Il nuovo farmaco che fa regredire il tumore al seno

Scoperta una nuova cura per il tumore al seno grazie a un nuovo medicinale, utilizzato in combinazione con la terapia ormonale

tumore al seno

Il nuovo farmaco che fa regredire il tumore al seno

Una nuova scoperta in campo medico nella cura al tumore al seno. Si tratta di un nuovo medicinale che, somministrato in combinazione con la terapia ormonale, permette a un terzo delle pazienti di riscontrare una regressione del tumore. Il farmaco è stato registrato anche in Italia.

UN TRATTAMENTO BEN TOLLERATO – Sabino De Placido, direttore della Struttura Complessa di Oncologia Medica all’Azienda Ospedaliera Universitaria Federico II di Napoli, ha spiegato gli effetti del farmaco sulle pazienti affette da tumore al seno: «L’associazione ha mostrato un miglioramento significativo della sopravvivenza libera da progressione rispetto alla sola terapia ormonale, con una qualità di vita in termini di tossicità sovrapponibile tra i due schemi di trattamento. Questo si traduce nella possibilità di trattare in maniera efficace le pazienti con un trattamento orale e ben tollerato, posticipando l’approccio chemioterapico a quando il tumore progredirà ulteriormente». Aggiungendo: «Il fatto poi che gli effetti collaterali di questa terapia siano ben sopportati fa sì che questa opzione possa essere particolarmente valida per le pazienti che potrebbero non tollerare trattamenti tossici, quali la chemioterapia, le pazienti anziane o con altre patologie associate».

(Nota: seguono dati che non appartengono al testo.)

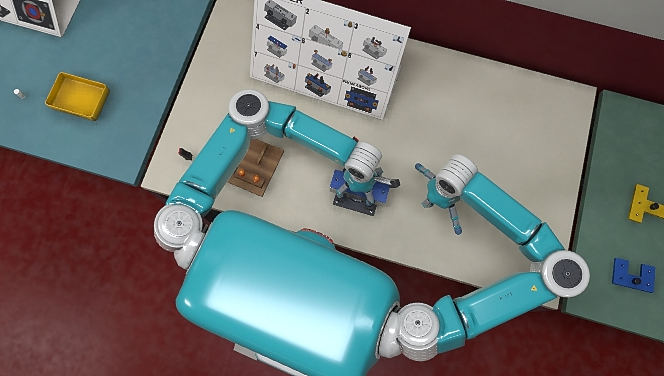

EFFETTI COLLATERALI, NO PROBLEM – Il farmaco, a bersaglio molecolare everolimus, va a bloccare la proteina mTor rallentando lo sviluppo del tumore al seno e diminuendo la sua resistenza alla terapia ormonale. A confermare l’importanza della scoperta nell’ambito delle cure al tumore al seno è Paolo Pronzato, direttore dell’Oncologia Medica A al San Martino – Istituto Nazionale per la Ricerca sul Cancro di Genova, che afferma: «Si è potuto constatare che si mantiene una migliore qualità della vita per un periodo più lungo con l’associazione del nuovo farmaco. Le tossicità di everolimus sono specifiche e gli oncologi le conoscono già per l’impiego consolidato in altre neoplasie come il carcinoma renale e i tumori neuro-endocrini. Per cui la consolidata capacità di gestione ottimale degli effetti collaterali permette di sfruttare appieno le potenzialità della nuova cura».